The Role of Underwriting of Shares When a Company Goes Public

Underwriting is a process that essentially involves a company or group of people that are willing to take on a certain amount of risk in exchange for compensation or a service. You likely are familiar with underwriting in the insurance industry, but it is also very common in investing with the underwriting of shares.

Essentially, the company is trying to determine a certain value that they deem as being fair for the amount of risk that they’re about to take on. As I mentioned, this really hits home in the insurance industry.

When you’re applying for car insurance, you have to answer many questions about your age, driving history, gender, type of car, and many other things because the insurance company is trying to get a feel for the type of risk that they’re taking on by insuring you.

If you’re a 16-year old boy that’s driving a red Ferrari, you’re going to pay more than a 40-year old woman with four kids in a minivan. One of these people are statistically more likely to get into an accident, and while I only have one son, I can honestly say that four kids might actually make me think the mom would be more likely…just kidding!

There are many different types of underwriters in the world today as you can see below from, but of course, we’re all here to talk about the underwriting of shares!

Underwriter Definition & Example | InvestingAnswers

Underwriting of shares is different but the same common denominator is the same – those that are doing the underwriting are determining a true market value of the risk that they’re going to take on.

The Situation

A founder wants to take their company public after being a successful private company. They have decided to IPO their company (instead of the new fad SPAC process) and have hired an investment banking company to help them in their journey.

In general, there are three different types of underwriting commitments, as shown by the chart below from the Corporate Finance Institute:

The Best Efforts type of underwriting commitment is the most common and is the type that you will typically see when a company is wanting to go from being private to publicly traded.

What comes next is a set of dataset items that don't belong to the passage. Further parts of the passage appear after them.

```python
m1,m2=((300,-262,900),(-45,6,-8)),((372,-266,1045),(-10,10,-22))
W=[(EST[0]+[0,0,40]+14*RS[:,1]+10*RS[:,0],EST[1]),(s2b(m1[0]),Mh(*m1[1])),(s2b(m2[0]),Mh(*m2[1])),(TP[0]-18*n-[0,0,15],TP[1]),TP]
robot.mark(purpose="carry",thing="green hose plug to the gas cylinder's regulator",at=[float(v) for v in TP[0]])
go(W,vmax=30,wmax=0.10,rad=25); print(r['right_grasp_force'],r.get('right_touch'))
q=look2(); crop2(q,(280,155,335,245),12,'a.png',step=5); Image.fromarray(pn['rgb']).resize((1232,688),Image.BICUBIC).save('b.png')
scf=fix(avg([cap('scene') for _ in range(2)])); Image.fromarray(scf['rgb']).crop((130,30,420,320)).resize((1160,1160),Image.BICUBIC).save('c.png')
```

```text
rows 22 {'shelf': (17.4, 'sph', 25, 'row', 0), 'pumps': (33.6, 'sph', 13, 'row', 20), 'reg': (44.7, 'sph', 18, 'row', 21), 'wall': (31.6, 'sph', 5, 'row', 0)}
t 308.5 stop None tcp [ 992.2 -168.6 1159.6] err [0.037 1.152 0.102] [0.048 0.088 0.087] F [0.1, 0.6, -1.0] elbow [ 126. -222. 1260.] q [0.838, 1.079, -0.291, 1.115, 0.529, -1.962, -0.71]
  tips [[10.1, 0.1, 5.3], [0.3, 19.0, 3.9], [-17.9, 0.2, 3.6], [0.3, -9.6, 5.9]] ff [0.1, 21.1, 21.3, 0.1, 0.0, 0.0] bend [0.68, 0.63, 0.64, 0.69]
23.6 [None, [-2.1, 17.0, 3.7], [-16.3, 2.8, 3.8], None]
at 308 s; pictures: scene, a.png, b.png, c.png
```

Underwriting - Learn More About the Capital Raising Process

To try to make the process seem a little bit simpler, let me try to explain it in layman’s terms. Basically, the company is wanting to hire an investment banking company to underwrite their company shares. Now, the company that is going public could theoretically do this themselves, but it makes sense to use an investment banker that is well-versed in the process and also has the connections to have a successful entry into the public sector.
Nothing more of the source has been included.